Across the state and country, there are a variety of other local control structures for overseeing police departments. Sometimes, a police board is appointed by the mayor, with or without the approval of the city council. In other instances, there may not be a police commission, with the mayor and city council having direct control over approving the department’s policies and procedures.
Under local control structures, if citizens do not approve of the way their elected officials are overseeing the police department, they can vote them out of office; a much easier task than voting a governor out of office.
Activists and experts say local control gives citizens more of a say since they not only elect the city council, but can more easily hold them accountable.
“We expect to have a voice in the public institutions that are funded with tax dollars,” Gwen Grant, president and CEO of the Urban League of Greater Kansas City said in a press conference on June 3. Also joining ULGKC in the call are the Metro Organization for Racial Economic Equity (MORE2) and the Kansas City branch of the NAACP.
As a response to demands from activists, the city council decided to take a serious look at what local control of KCPD would look like. Last year, Kansas City Councilwoman Melissa Robinson introduced a resolution calling for an assessment of the advantages and disadvantages of returning the police department to local control.
Recently, the city council voted in favor of the resolution and established a Public Safety Study Group to look at, and report back on, local versus state control of KCPD. The study group is also looking at a recommendation for reducing gun violence in Kansas City and will report back on both by September 30.
Members of the study group include former KCPD Police Chief Jim Corwin, Councilmembers Melissa Robinson and Teresa Loar, attorney Melesa Johnson and Asst. Jackson County Prosecuting Attorney Jared Bustamante.
In 2013, after 150 years of state control, St. Louis gained local control of its police. Upset by their lack of control, St. Louis residents secured enough signatures to put the issue on a ballot and it passed. Five years in, concerns about their police department have increased, instead of decreased, for some.
Last year, Rep. Chris Carter introduced a bill to return control of the St. Louis police department to a governor-appointed board of police commissioners.
In a press release announcing the bill, Carter said the St. Louis Police Department is “out of control and the mayor and other leaders in the community have been unable to control them.” He also expressed concern about the disparity in police coverage and resources between North St. Louis, which he represents, and the more affluent south side.

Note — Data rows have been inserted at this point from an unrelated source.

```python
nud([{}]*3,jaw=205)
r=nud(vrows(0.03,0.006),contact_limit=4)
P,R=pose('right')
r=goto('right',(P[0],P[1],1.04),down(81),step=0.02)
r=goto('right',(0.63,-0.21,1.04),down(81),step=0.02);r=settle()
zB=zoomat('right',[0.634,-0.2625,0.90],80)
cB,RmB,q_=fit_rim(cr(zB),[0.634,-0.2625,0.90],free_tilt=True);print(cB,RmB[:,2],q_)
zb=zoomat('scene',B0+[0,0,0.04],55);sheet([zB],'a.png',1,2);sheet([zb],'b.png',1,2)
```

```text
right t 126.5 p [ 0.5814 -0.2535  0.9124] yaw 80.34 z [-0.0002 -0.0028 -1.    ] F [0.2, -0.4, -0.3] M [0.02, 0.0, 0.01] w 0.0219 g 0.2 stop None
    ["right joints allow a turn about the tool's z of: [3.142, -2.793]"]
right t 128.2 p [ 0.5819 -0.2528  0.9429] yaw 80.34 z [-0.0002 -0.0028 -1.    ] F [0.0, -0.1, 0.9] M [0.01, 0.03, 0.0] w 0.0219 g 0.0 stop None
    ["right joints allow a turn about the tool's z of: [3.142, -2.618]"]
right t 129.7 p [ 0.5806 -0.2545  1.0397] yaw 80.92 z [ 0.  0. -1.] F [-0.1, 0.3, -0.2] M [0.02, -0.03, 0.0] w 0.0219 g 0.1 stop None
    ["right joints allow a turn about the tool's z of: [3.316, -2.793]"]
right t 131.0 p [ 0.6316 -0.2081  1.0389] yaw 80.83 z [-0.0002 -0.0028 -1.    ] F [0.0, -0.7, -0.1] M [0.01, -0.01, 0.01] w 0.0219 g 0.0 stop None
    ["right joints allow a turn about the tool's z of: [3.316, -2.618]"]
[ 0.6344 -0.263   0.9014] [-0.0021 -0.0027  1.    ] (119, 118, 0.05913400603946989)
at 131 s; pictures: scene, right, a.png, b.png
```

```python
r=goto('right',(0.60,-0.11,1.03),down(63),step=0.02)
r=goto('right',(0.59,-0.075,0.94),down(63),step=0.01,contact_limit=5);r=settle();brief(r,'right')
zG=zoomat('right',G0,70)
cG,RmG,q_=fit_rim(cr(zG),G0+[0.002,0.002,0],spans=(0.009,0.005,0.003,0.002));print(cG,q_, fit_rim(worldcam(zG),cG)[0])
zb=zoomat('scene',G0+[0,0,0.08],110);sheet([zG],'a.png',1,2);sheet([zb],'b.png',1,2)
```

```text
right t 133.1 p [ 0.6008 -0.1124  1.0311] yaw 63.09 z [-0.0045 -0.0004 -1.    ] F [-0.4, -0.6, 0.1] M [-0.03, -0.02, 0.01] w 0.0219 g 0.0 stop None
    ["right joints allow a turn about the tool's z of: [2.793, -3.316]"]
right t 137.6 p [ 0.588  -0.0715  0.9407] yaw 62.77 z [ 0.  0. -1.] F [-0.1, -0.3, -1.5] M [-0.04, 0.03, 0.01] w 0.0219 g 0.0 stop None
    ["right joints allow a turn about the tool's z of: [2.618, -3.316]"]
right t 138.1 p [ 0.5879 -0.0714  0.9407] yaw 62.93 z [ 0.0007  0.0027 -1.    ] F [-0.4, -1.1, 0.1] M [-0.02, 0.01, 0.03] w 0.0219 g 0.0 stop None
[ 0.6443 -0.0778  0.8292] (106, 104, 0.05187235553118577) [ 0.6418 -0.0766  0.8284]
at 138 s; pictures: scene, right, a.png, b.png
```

“We feel the police department is now less responsive because they no longer answer to anyone, a committee, the state legislature, or the governor,” Carter said in the release.
But, Novak said many cities have varying degrees of success when it comes to police control. “If (citizens) want or if they feel that it would be better to have more control over the police, then they probably deserve that,” said Novak, “and 18,000 other departments do it that way.”